The transition to sustainable heating systems (e.g. district heating systems, heat pumps, solar thermal systems, in combination with thermal insulation) is an essential element of an effective response to climate change. But it requires more than technological innovation alone. It entails a system-wide transition that covers both technical and social components, and addresses the supply, distribution, and demand sides of local energy systems.  Heating is a fundamental aspect of the human need for shelter in our climates, and therefore a significant social, cultural, economic, and psychological phenomenon as much as technological.  Heating reaches far into people’s homes and private lives, not just workplaces or leisure contexts,
involving everyday habits and negotiations between building occupants and family members. Heat is a cultural service that cannot only be seen through the lens of economic efficiencies and return on investments. Providing heat is a key aspect of social life (e.g. entertaining guests) and seasonal cultural practices (e.g. wintertime cosiness). In the transition to sustainable heating, homeowners and local communities therefore form essential parts of the system. Their contribution to this transition by deciding to adopt sustainable heating technology for their homes and buildings is key to making it happen and co-creation provides spaces for citizens to share what heating means to them and for stakeholders to build these insights into their programmes for change.

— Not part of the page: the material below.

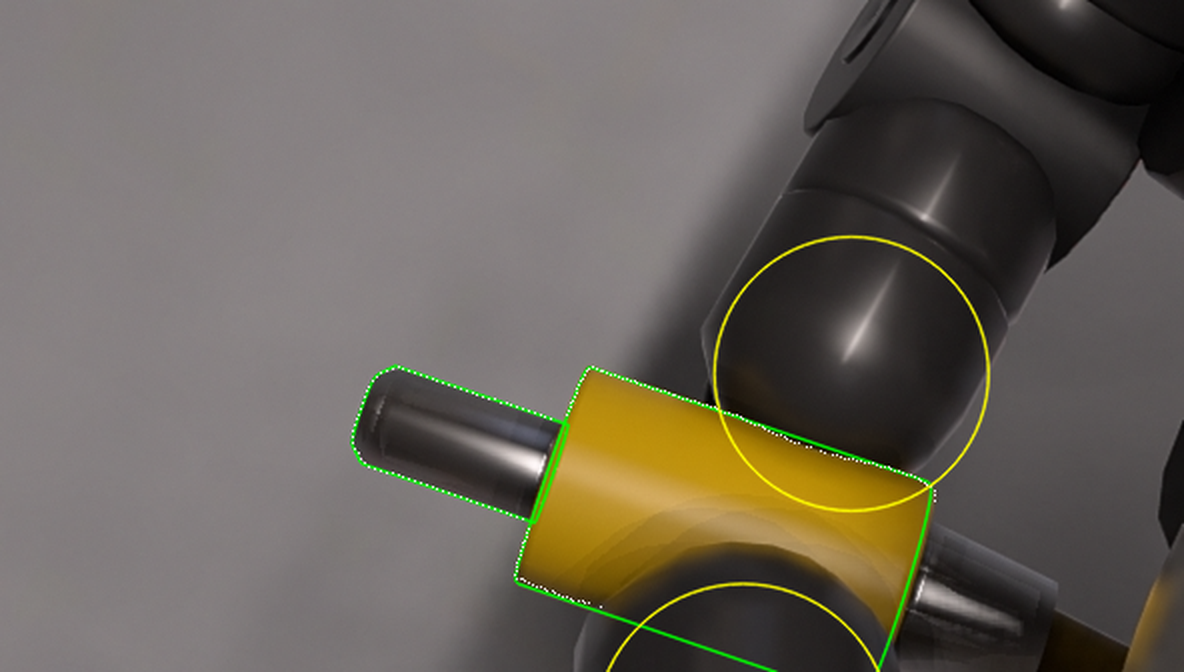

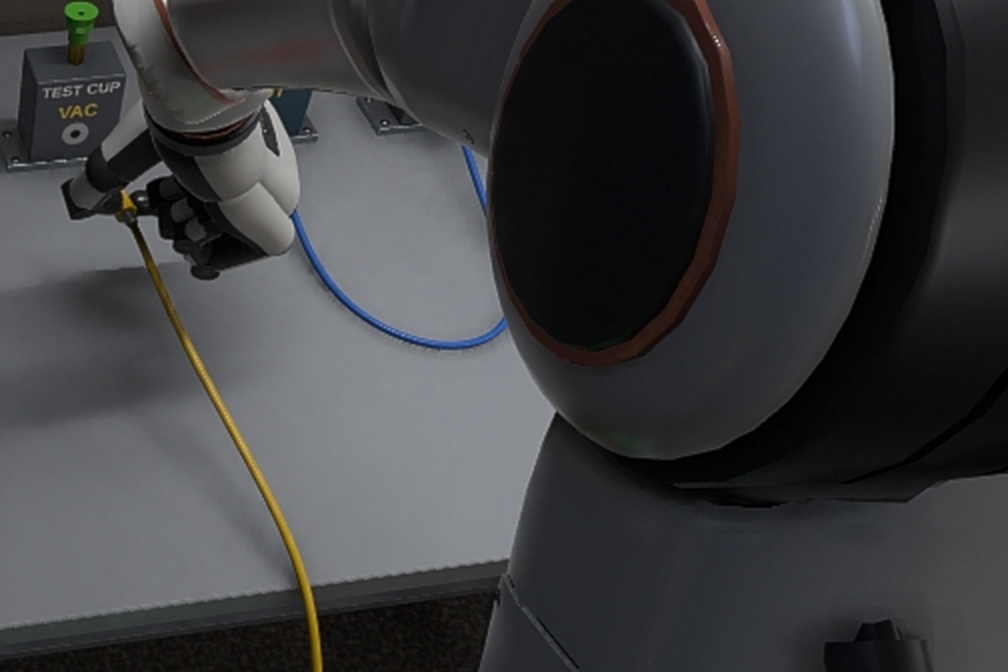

However, residents and home/building owners are generally considered hard to reach and persuade to make investments, and to let go of currently unsustainable heating systems and adopt those that are more sustainable.  This matter is challenging for a myriad of reasons and cost is but one of them.  Despite the urgency to lower carbon emissions there is currently a limited market demand for sustainable heating solutions, particularly among building/homeowners in (existing) dense urban areas. Given the urgency of climate change and pressing socioeconomic issues there is a need to develop, implement and test incentives that target home/building owners to make investments. One promising solution is co-creation with citizens and local stakeholders.

This report clarifies the different meanings for key terms used in co-creation by taking stock of the growing vocabulary used in different approaches to public participation: by defining and comparing different terms and how they have been used. The report describes the challenges, as well as the benefits, of co-creation as well as the importance of managing expectations, power relationships, and sharing responsibility.

Co-creation is an intervention which actively involves citizens and stakeholders in making decisions about issues that affect them. The benefits of co-creation, when done well, include helping to deliver sustainable heating solutions in a timely and efficient way, increasing a sense of empowerment and citizenship as well as contributing to building trust between stakeholders and urban communities.  Through the process citizens and stakeholders share power and responsibility with a view to improving the social legitimacy of decision-making. This means working together in equal, reciprocal and caring relationships to create a more holistic understanding of context and exploring shared responsibilities for energy transitions.